Pint of IP: Protecting your Products with Patents

July 29, 2021Articles

Since President George Washington signed the first Patent Act of the U.S. Congress into law in 1790, inventors have filed applications and been issued patents directed to beer, wine, and spirits. From Louis Pasteur’s patent titled “IMPROVEMENT IN BREWING BEER AND ALE”[1] to an “ALCOHOL-STILL” patent[2] inspired by Aenas Coffee’s continuous column process to a patent directed to design for a wine or liquid bottle,[3] inventors have utilized patents to protect their alcohol products. With a better understanding of patents, today’s brewers, winemakers, and distillers may take a cue from past inventors and integrate patents into their business strategies to better protect their products and get a competitive advantage against others in the industry.

What is a Patent?

In short, a patent is a property right to exclude others from practicing your invention. The Patent Act defines a patent as “[a]ny new and useful process, machine, manufacture, or composition of matter, or any new and useful improvement thereof,”[4] which basically means, where you have created something new, novel, and non-obvious, it may be patentable. Examples of inventions in the beer, wine, and spirits industry that may be patentable include a process for making beer or a unique liquor bottle design.

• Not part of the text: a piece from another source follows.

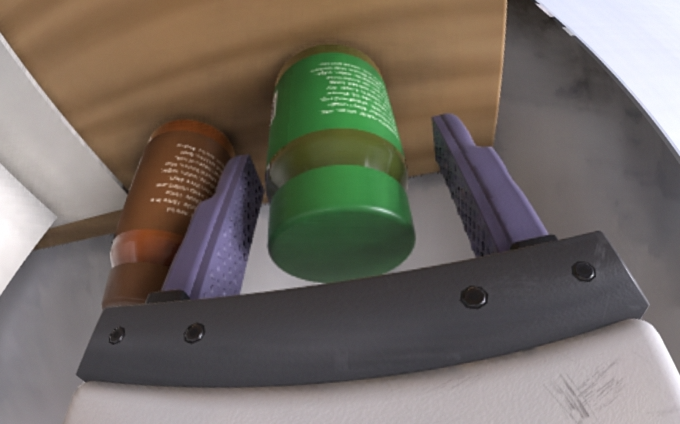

There are a few types of patents, but the two that generally apply to brewers are what we call “utility” and “design.” Utility patents are what you typically think of when it comes to patents, in that they protect the functional invention, e.g. the process for making beer, and last for 20 years from the filing date. Design patents protect the way something looks, like the distinctive beer bottle, and have a term of 15 years from the grant date. Utility patents are generally more expensive and have a longer application pendency than design patents.

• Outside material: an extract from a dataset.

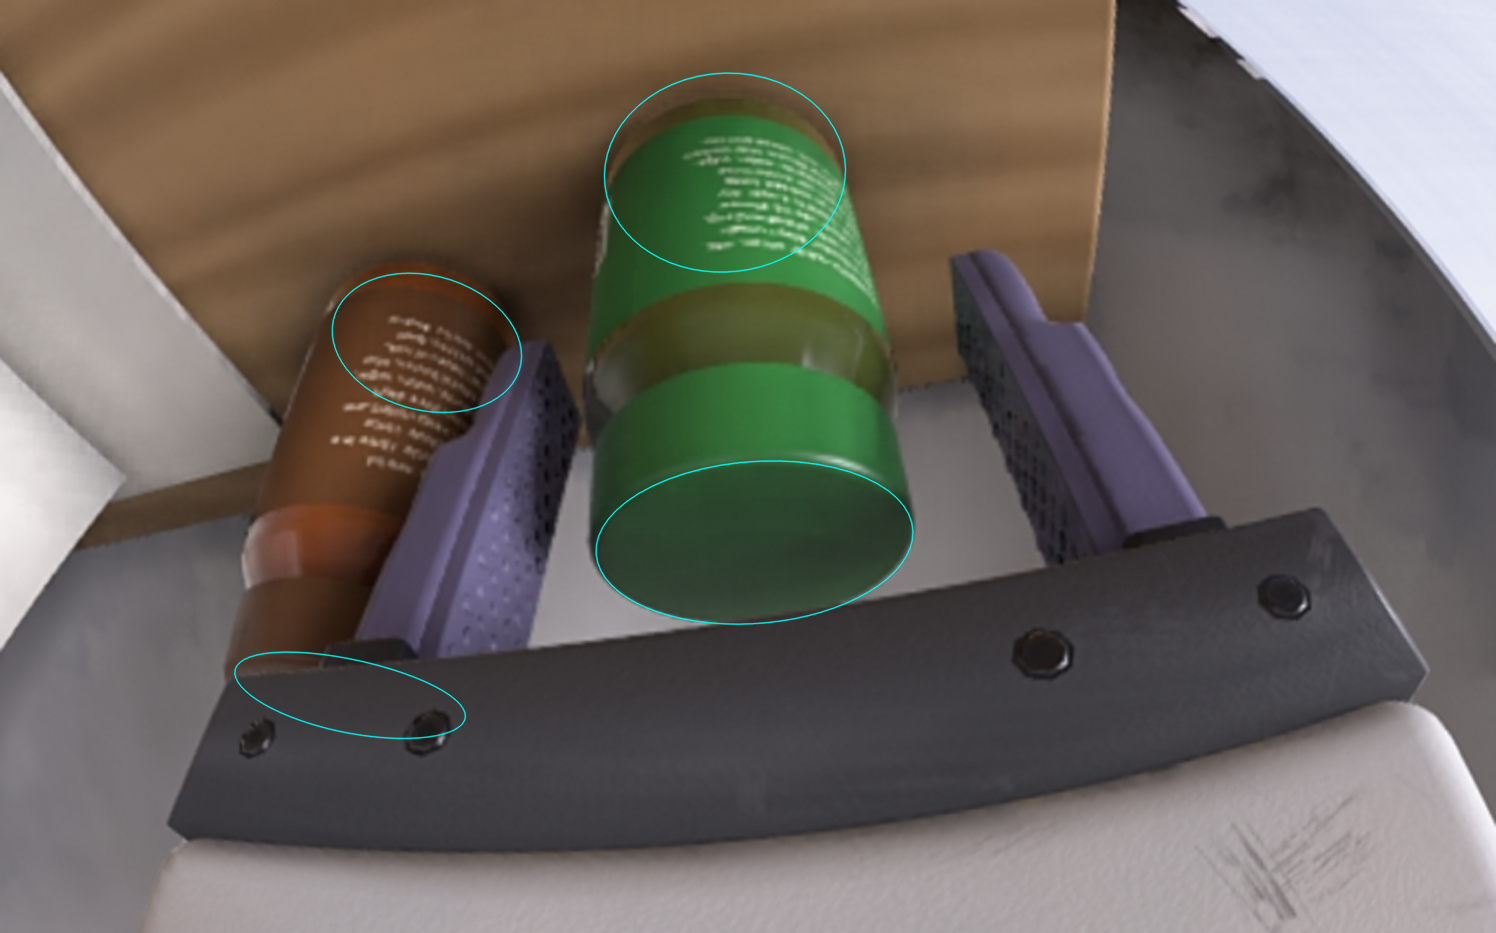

Why Would A Brewer Care About Patents?

The truth is that the vast majority do not. However, that does not mean they should not and they may be missing out on a key competitive advantage! Just as the name of a beer is an important part of your business, most breweries have other distinct processes and products that could be open for patent protection. With a patent, a brewer can gain an edge in the market by preventing others from practicing the inventive process or product.  In addition to excluding others from using the invention, a brewer may mark a product brewed using a unique process with the patent number as a marketing tool and gain notoriety. Moreover, in collaboration with other breweries, a brewer can sell or license the patent to give others the right to practice and use the invention. 

That said, a patent may not be the right fit for you. Patent filings can be expensive and take a long time to get through the registration process. But, if you have something truly unique and highly valuable, it may be worth the investment. 

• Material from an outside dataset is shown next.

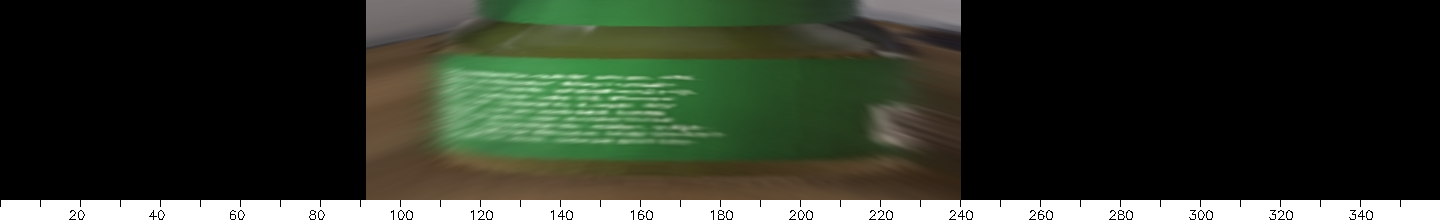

Even if you do not want to explore patent protection, if you are developing new processes, techniques, or inventions related to your brewery, you may want to talk to a patent attorney about whether you may be infringing on something someone else owns.  It only takes one claim of an entire patent to leave you liable for infringement and “patent trolls” are always lurking. If you are in the business of developing new and innovative processes and inventions with your brewery, it may be time to have a sit down with a patent attorney.

Is This Something I Can Wait to Do Later?

The short answer is, no. The US is a “first to file” system for patents, which means whoever files first will have priority. Meaning, filing as early as possible is important.

Additionally, a patent owner in the US only has a year from disclosure (e.g. presentation at CBC or in the news) to file an application or it will be barred from doing so. As such, even if you did not have to worry about others beating you to the patent office, if you do not get something on file within the one-year window, you may lose your chance forever. 

How Does the Patent Process Work?

In making the decision whether or not to file a patent application, you will want to be aware of what we call “prior art,” which is basically any document, product, image, etc. available to the public before you file your application. The scope of this “prior art” will determine whether you can receive a patent, so it is a good idea to work with your patent attorney to conduct a “prior art search” to determine what is out there and what may prevent you from ultimately obtaining your patent.    

The application itself will be carefully crafted to avoid the “prior art” and obtain the largest piece of the pie as possible without overlapping with those that came before you. A patent attorney will draft the patent application, relying on inventor input and using the results of the prior art search as a guide for how big to cut the piece of the pie.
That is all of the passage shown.